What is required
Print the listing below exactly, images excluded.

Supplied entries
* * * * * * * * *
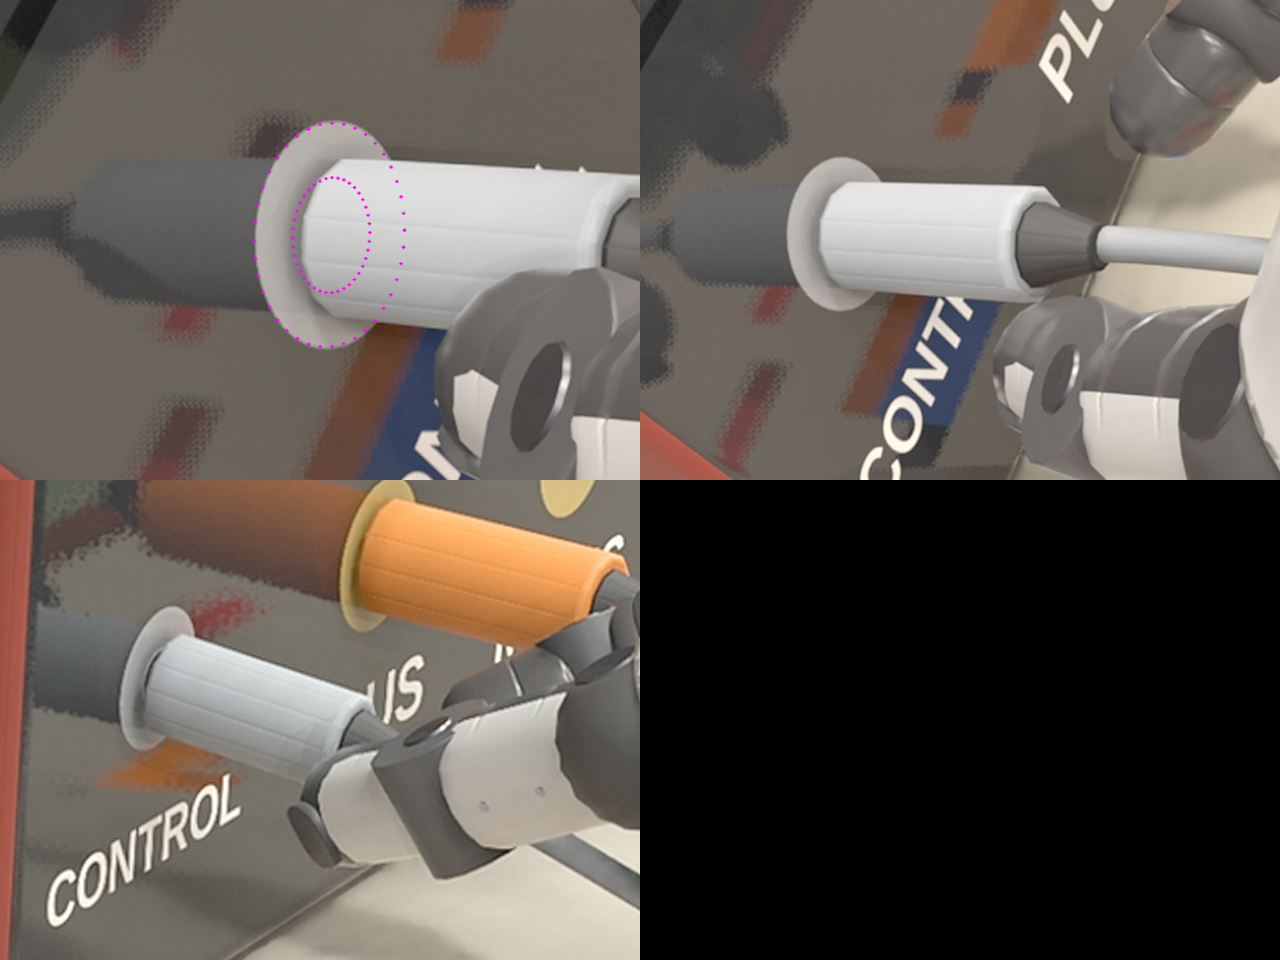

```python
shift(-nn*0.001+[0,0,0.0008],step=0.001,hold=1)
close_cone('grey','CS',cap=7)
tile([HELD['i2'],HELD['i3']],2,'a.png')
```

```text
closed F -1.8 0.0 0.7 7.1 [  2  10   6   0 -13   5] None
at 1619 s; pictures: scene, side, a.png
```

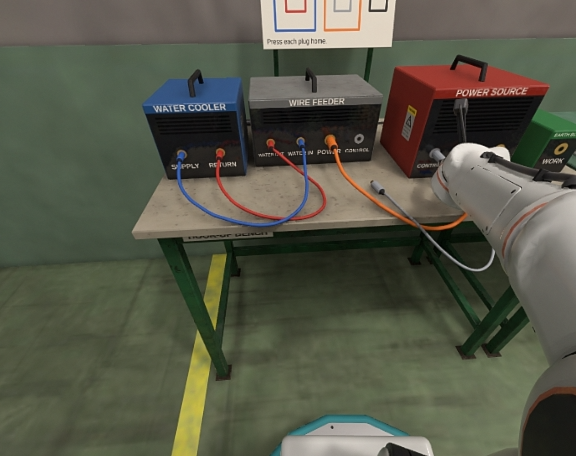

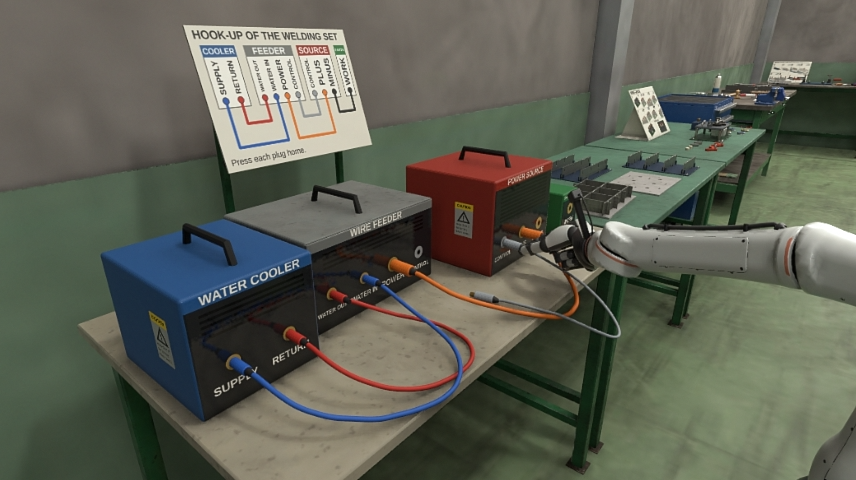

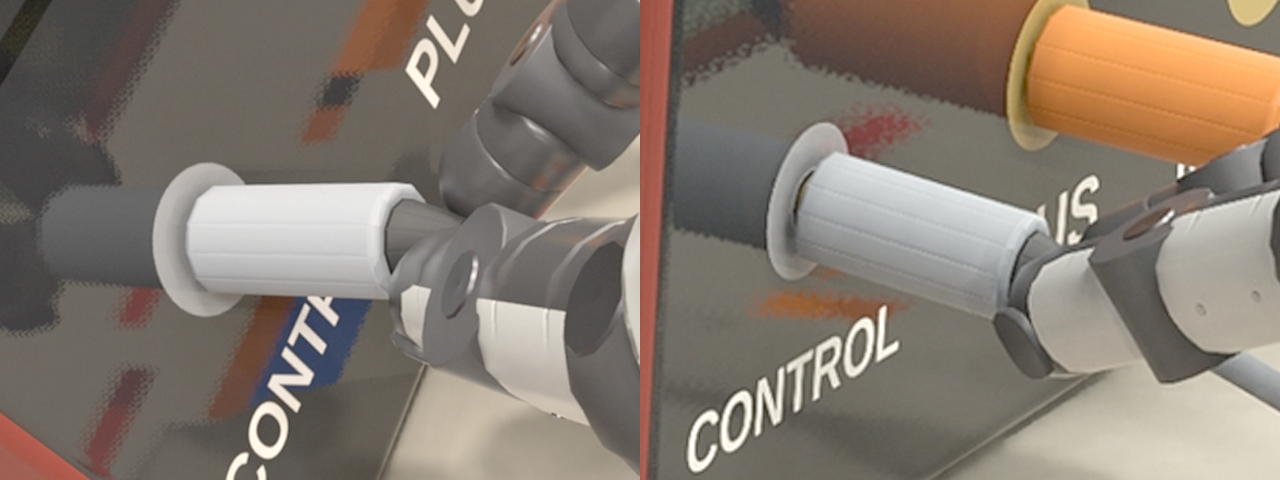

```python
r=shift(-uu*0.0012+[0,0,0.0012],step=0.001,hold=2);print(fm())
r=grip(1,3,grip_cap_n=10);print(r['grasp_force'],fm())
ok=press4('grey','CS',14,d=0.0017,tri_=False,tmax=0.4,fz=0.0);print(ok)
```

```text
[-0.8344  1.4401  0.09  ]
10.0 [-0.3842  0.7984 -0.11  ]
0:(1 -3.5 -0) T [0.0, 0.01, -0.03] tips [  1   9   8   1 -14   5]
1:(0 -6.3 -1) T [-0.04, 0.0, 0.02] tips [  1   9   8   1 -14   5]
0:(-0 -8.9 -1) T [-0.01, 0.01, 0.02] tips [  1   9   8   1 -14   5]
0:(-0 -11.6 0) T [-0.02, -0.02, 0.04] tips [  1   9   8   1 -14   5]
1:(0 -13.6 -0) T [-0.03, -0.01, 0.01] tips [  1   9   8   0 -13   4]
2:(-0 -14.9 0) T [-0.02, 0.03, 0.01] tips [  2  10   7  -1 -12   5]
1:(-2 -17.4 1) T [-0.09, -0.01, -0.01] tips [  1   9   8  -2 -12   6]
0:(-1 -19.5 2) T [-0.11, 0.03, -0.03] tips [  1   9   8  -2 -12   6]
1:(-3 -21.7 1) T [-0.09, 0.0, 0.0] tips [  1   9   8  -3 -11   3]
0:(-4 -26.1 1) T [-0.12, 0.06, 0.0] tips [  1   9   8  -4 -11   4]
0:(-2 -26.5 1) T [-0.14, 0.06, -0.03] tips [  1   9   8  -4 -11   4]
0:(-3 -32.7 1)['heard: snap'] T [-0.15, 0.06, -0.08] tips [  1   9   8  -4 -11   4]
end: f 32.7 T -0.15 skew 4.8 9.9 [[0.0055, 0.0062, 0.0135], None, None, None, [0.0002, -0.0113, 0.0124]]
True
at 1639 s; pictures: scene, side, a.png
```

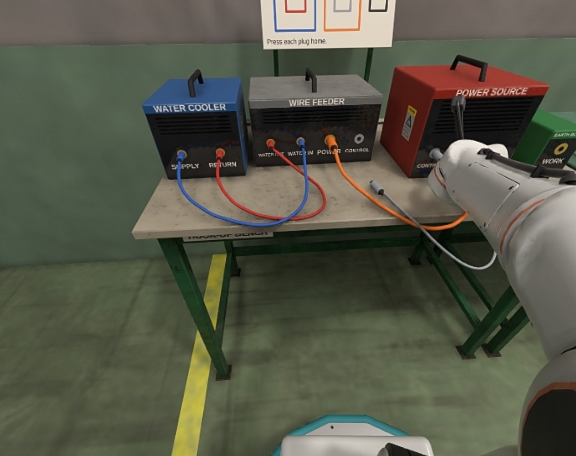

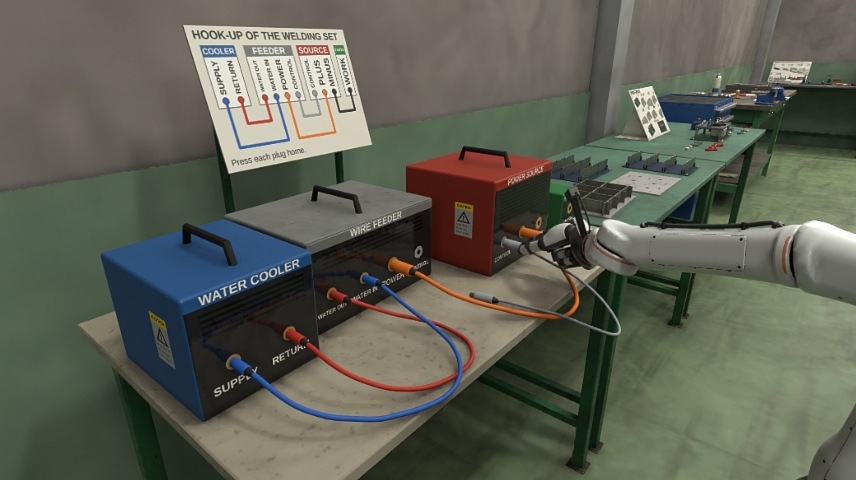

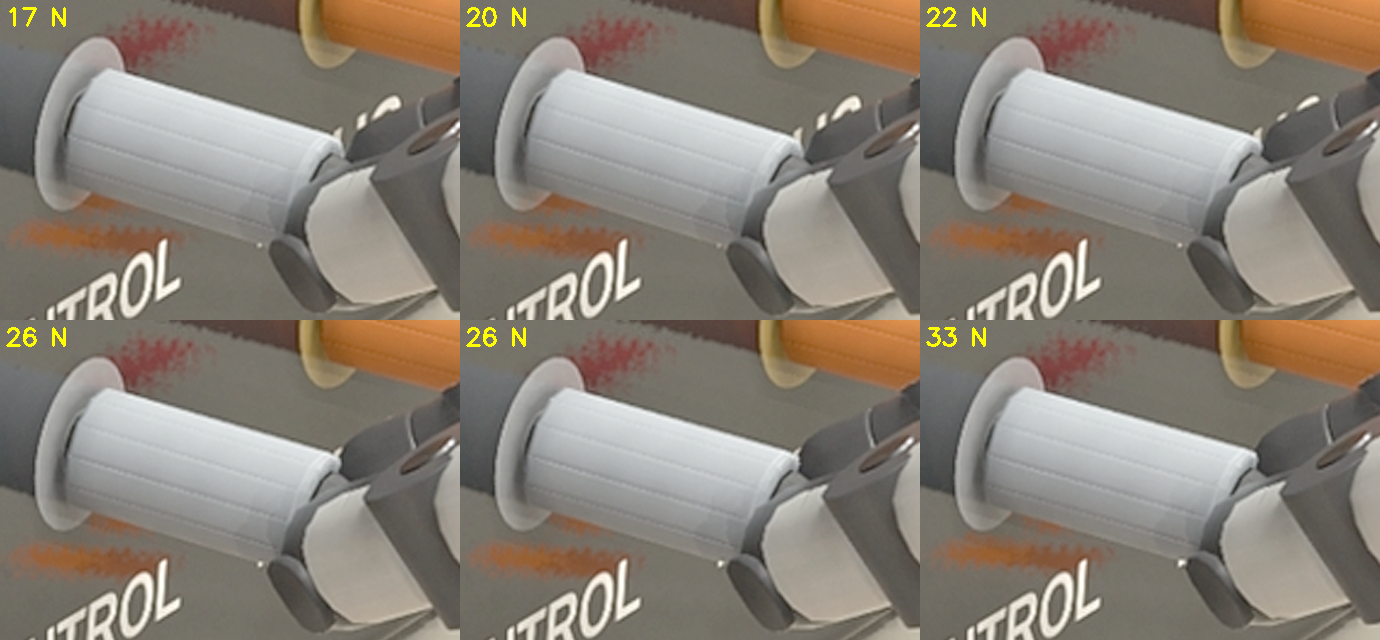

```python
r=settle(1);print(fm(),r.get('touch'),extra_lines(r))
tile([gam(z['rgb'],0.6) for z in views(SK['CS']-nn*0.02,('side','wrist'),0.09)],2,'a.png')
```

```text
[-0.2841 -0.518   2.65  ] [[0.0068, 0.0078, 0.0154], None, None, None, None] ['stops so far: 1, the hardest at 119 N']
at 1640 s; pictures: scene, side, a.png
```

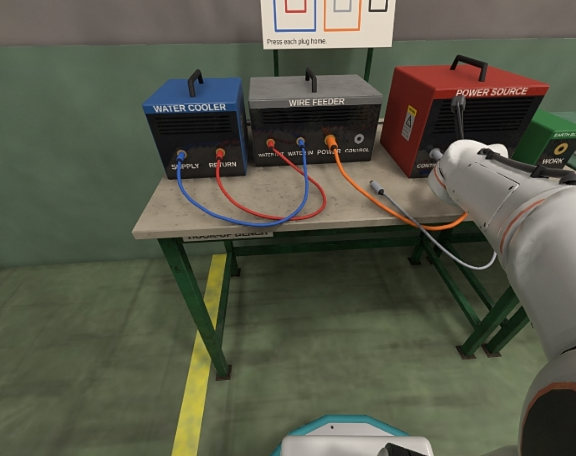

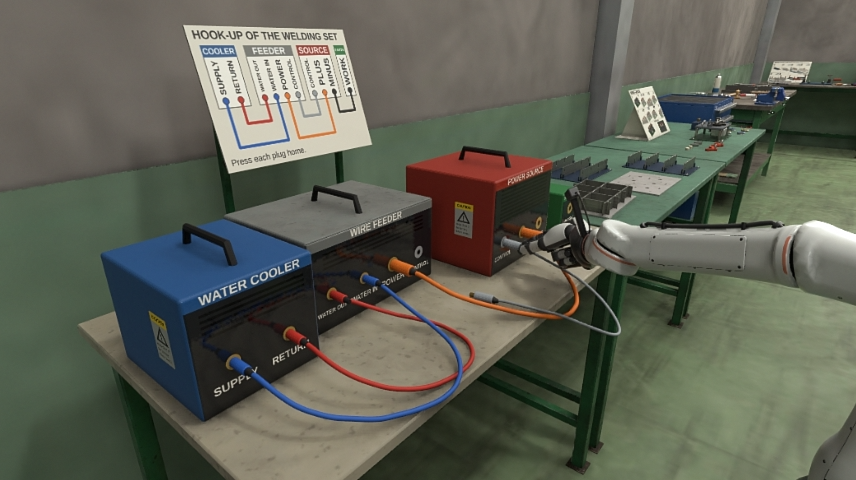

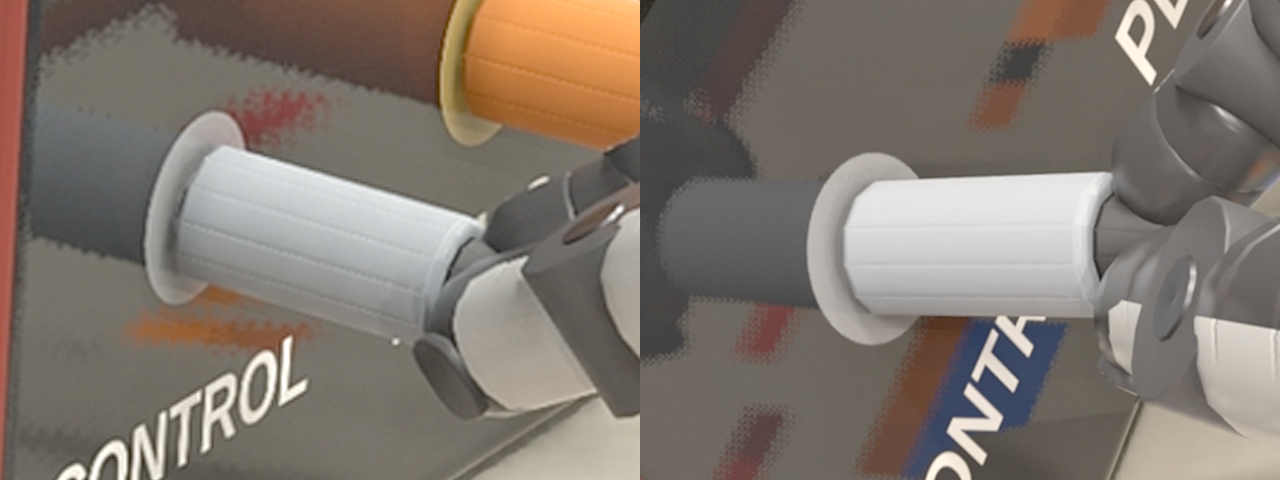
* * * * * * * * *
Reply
```python
shift(-nn*0.001+[0,0,0.0008],step=0.001,hold=1)
close_cone('grey','CS',cap=7)
tile([HELD['i2'],HELD['i3']],2,'a.png')
```

```text
closed F -1.8 0.0 0.7 7.1 [  2  10   6   0 -13   5] None
at 1619 s; pictures: scene, side, a.png
```




```python
r=shift(-uu*0.0012+[0,0,0.0012],step=0.001,hold=2);print(fm())
r=grip(1,3,grip_cap_n=10);print(r['grasp_force'],fm())
ok=press4('grey','CS',14,d=0.0017,tri_=False,tmax=0.4,fz=0.0);print(ok)
```

```text
[-0.8344  1.4401  0.09  ]
10.0 [-0.3842  0.7984 -0.11  ]
0:(1 -3.5 -0) T [0.0, 0.01, -0.03] tips [  1   9   8   1 -14   5]
1:(0 -6.3 -1) T [-0.04, 0.0, 0.02] tips [  1   9   8   1 -14   5]
0:(-0 -8.9 -1) T [-0.01, 0.01, 0.02] tips [  1   9   8   1 -14   5]
0:(-0 -11.6 0) T [-0.02, -0.02, 0.04] tips [  1   9   8   1 -14   5]
1:(0 -13.6 -0) T [-0.03, -0.01, 0.01] tips [  1   9   8   0 -13   4]
2:(-0 -14.9 0) T [-0.02, 0.03, 0.01] tips [  2  10   7  -1 -12   5]
1:(-2 -17.4 1) T [-0.09, -0.01, -0.01] tips [  1   9   8  -2 -12   6]
0:(-1 -19.5 2) T [-0.11, 0.03, -0.03] tips [  1   9   8  -2 -12   6]
1:(-3 -21.7 1) T [-0.09, 0.0, 0.0] tips [  1   9   8  -3 -11   3]
0:(-4 -26.1 1) T [-0.12, 0.06, 0.0] tips [  1   9   8  -4 -11   4]
0:(-2 -26.5 1) T [-0.14, 0.06, -0.03] tips [  1   9   8  -4 -11   4]
0:(-3 -32.7 1)['heard: snap'] T [-0.15, 0.06, -0.08] tips [  1   9   8  -4 -11   4]
end: f 32.7 T -0.15 skew 4.8 9.9 [[0.0055, 0.0062, 0.0135], None, None, None, [0.0002, -0.0113, 0.0124]]
True
at 1639 s; pictures: scene, side, a.png
```




```python
r=settle(1);print(fm(),r.get('touch'),extra_lines(r))
tile([gam(z['rgb'],0.6) for z in views(SK['CS']-nn*0.02,('side','wrist'),0.09)],2,'a.png')
```

```text
[-0.2841 -0.518   2.65  ] [[0.0068, 0.0078, 0.0154], None, None, None, None] ['stops so far: 1, the hardest at 119 N']
at 1640 s; pictures: scene, side, a.png
```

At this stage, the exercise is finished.